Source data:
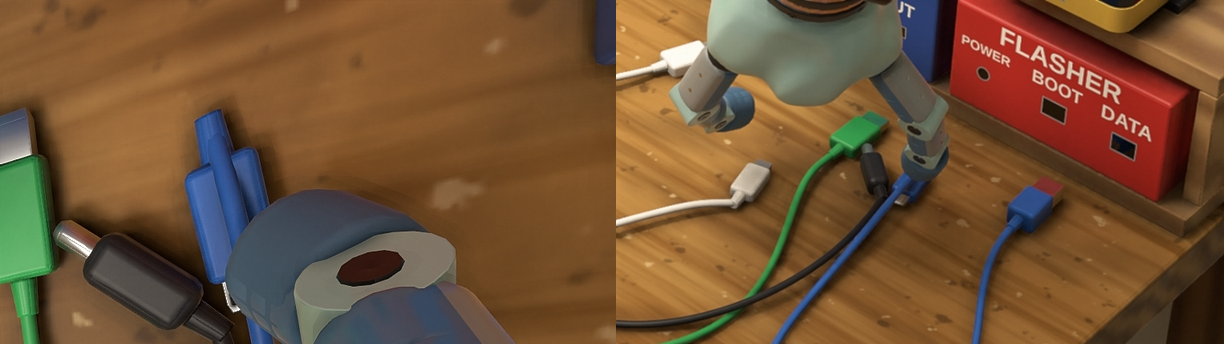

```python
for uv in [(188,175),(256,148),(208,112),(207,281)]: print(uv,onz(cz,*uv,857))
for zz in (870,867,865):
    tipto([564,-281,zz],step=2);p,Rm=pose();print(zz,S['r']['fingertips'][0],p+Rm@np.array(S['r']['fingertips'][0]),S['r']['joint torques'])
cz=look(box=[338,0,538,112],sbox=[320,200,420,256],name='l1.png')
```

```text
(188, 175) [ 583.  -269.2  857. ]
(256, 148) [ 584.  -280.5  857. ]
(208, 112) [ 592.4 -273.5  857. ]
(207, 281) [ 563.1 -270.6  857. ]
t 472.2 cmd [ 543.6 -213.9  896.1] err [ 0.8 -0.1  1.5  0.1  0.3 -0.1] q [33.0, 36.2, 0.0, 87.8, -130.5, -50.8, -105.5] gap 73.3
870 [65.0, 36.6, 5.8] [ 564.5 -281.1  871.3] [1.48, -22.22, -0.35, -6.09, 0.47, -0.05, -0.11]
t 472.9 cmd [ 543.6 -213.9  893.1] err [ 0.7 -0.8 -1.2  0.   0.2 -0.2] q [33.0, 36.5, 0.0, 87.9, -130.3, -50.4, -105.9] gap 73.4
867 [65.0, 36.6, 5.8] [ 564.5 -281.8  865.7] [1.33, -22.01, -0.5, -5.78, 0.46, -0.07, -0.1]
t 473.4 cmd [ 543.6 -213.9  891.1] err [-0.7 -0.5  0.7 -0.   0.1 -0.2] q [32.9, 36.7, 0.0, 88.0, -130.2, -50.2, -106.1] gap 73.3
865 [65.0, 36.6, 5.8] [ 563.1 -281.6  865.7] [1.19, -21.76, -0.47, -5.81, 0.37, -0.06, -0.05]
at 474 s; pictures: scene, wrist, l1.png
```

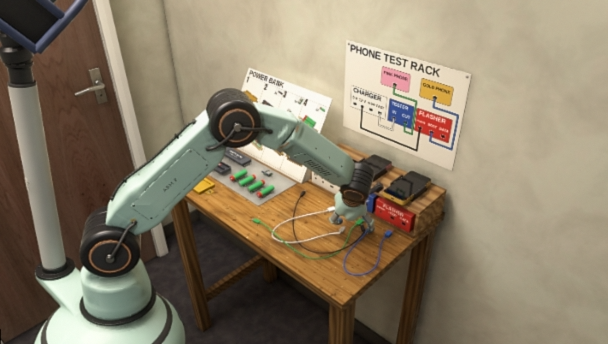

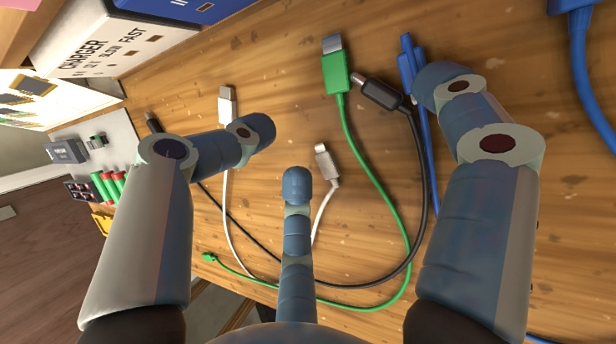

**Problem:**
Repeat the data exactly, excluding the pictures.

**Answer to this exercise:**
```python
for uv in [(188,175),(256,148),(208,112),(207,281)]: print(uv,onz(cz,*uv,857))
for zz in (870,867,865):
    tipto([564,-281,zz],step=2);p,Rm=pose();print(zz,S['r']['fingertips'][0],p+Rm@np.array(S['r']['fingertips'][0]),S['r']['joint torques'])
cz=look(box=[338,0,538,112],sbox=[320,200,420,256],name='l1.png')
```

```text
(188, 175) [ 583.  -269.2  857. ]
(256, 148) [ 584.  -280.5  857. ]
(208, 112) [ 592.4 -273.5  857. ]
(207, 281) [ 563.1 -270.6  857. ]
t 472.2 cmd [ 543.6 -213.9  896.1] err [ 0.8 -0.1  1.5  0.1  0.3 -0.1] q [33.0, 36.2, 0.0, 87.8, -130.5, -50.8, -105.5] gap 73.3
870 [65.0, 36.6, 5.8] [ 564.5 -281.1  871.3] [1.48, -22.22, -0.35, -6.09, 0.47, -0.05, -0.11]
t 472.9 cmd [ 543.6 -213.9  893.1] err [ 0.7 -0.8 -1.2  0.   0.2 -0.2] q [33.0, 36.5, 0.0, 87.9, -130.3, -50.4, -105.9] gap 73.4
867 [65.0, 36.6, 5.8] [ 564.5 -281.8  865.7] [1.33, -22.01, -0.5, -5.78, 0.46, -0.07, -0.1]
t 473.4 cmd [ 543.6 -213.9  891.1] err [-0.7 -0.5  0.7 -0.   0.1 -0.2] q [32.9, 36.7, 0.0, 88.0, -130.2, -50.2, -106.1] gap 73.3
865 [65.0, 36.6, 5.8] [ 563.1 -281.6  865.7] [1.19, -21.76, -0.47, -5.81, 0.37, -0.06, -0.05]
at 474 s; pictures: scene, wrist, l1.png
```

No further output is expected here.